Terzo bersaglio raggiunto: le semplificazioni. «Abbiamo fatto tutto da febbraio a dicembre», osserva, «si poteva essere più veloci, ma come risultato non è male». Non c’è bisogno di fare i modesti. Perché subito dopo, nell’intervista, Cingolani ci ricorda sommessamente di aver portato a casa il G20 («un successo globale che ci è stato riconosciuto in tutto il mondo») e la Cop26. Un vero e proprio miracolo. E dire che non c’è ne eravamo accorti.

Forse il ministro, nel tratteggiare il suo idilliaco bilancio, non ha prestato attenzione a quello che, proprio ieri, spiegavano in un appello disperato la principali associazioni imprenditoriali italiane: “Stiamo fronteggiando il più drammatico aumento dei costi delle commodity energetiche della storia”, denunciano le associazioni. E subito dopo chiedono: “Serve un intervento urgente del governo”.
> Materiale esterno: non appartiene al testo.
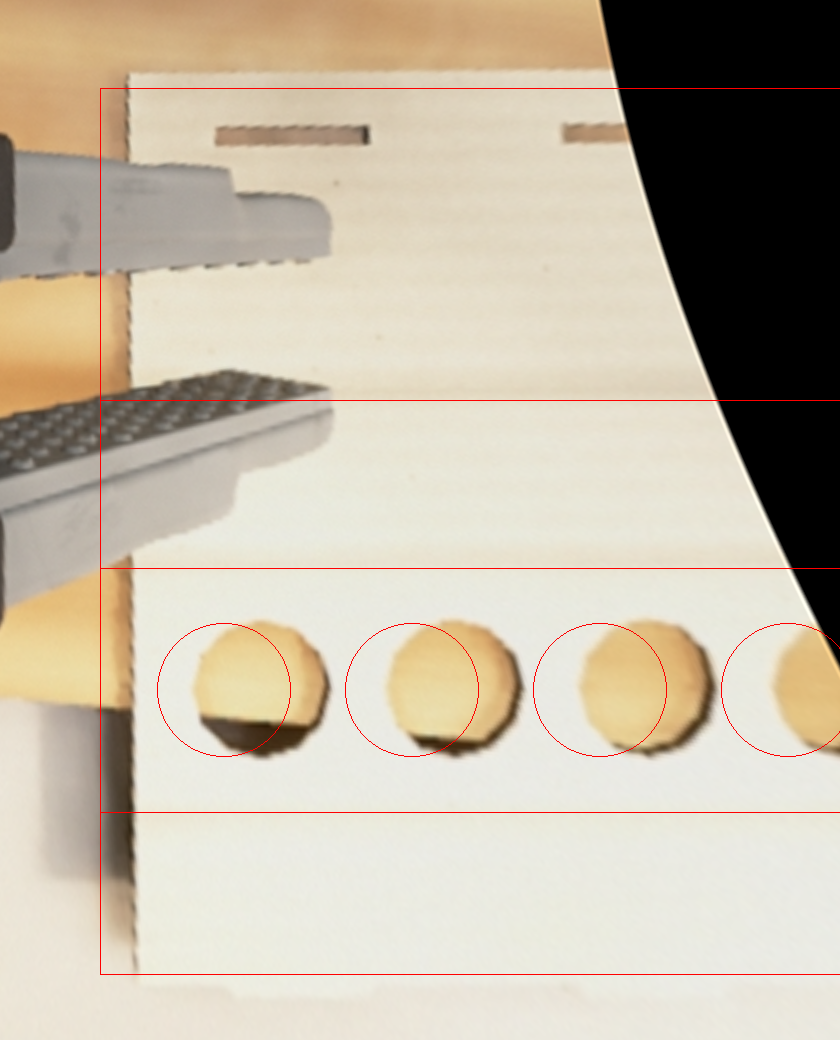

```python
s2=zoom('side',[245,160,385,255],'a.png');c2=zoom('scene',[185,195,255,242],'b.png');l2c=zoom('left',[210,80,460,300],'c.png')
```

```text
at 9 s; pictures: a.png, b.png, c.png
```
Nel fare questo le imprese ricordano alcuni numeri che danno il senso della tempesta tariffaria in atto: “Il costo dell’elettricità sul mercato è salito del 280% dal gennaio 2021 e del 650% dal gennaio 2020, mentre il costo del gas naturale ha toccato solo una settimana fa il suo record storico, con una corsa del 670% negli ultimi dodici mesi”.

Il fatto che nell’ultima settimana il prezzo del gas sul mercato europeo sia sceso di oltre il 40% non tranquillizza gli imprenditori, “perché gli analisti prevedono un ritorno a livelli più vicini alla fase pre-covid solo a inizio del 2023”. Non è un caso che l’allarme sia stato lanciato ieri: fra due giorni verranno annunciate le nuove tariffe di luce e gas da parte dell’Authority per il primo trimestre dell’anno, dove si prevedono aumenti tra il 40 e il 50% solo in minima parte “sterilizzati” dai 3,8 miliardi già stanziati dal governo.
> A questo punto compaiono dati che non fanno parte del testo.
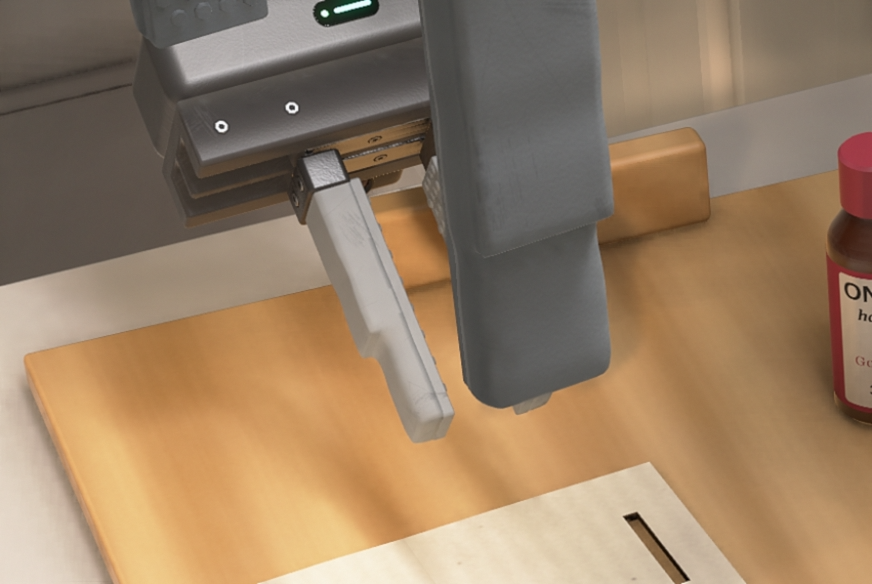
Le imprese manifatturiere sostengono che gli aiuti sono stati, per ora, rivolti soprattutto «agli utenti domestici, mentre ora occorrono interventi immediati per le imprese, per mitigare gli effetti devastanti del costo impazzito del gas naturale”. A firmare l’appello ieri, erano un gruppo di imprenditori autoconvocati, che si sono sono dati apputtamento, simbolicamente presso la fonderia di Torbole, in provincia di Brescia. Tra i sottoscrittori c’erano i rappresentanti di Anfia (filiera dell’industria automobilistica), di Assocarta, di Confidustria ceramica, di Assovetro e Assomet (metalli non ferrosi), oltre ad Assofond, padrona di casa.
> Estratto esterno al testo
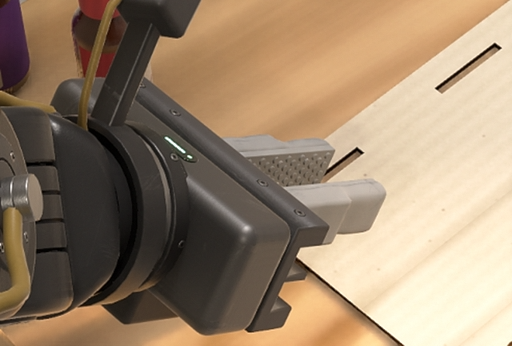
Un conglomerato di imprese che oggi dà lavoro a 350mila persone, il doppio con l’indotto, per 88 miliardi di valore aggiunto e 55% di export. E l’ultimo paradosso è questo: si tratta di aziende che sono tutte in piena produzione, proprio quelle che stanno trainando il rilancio del nostro prodotto interno lordo.

Ma evidentemente, dopo i grandi successi del ministro manager, per risolvere problemini di questa portata, dopotutto, può bastare solo un buon “implementatore”.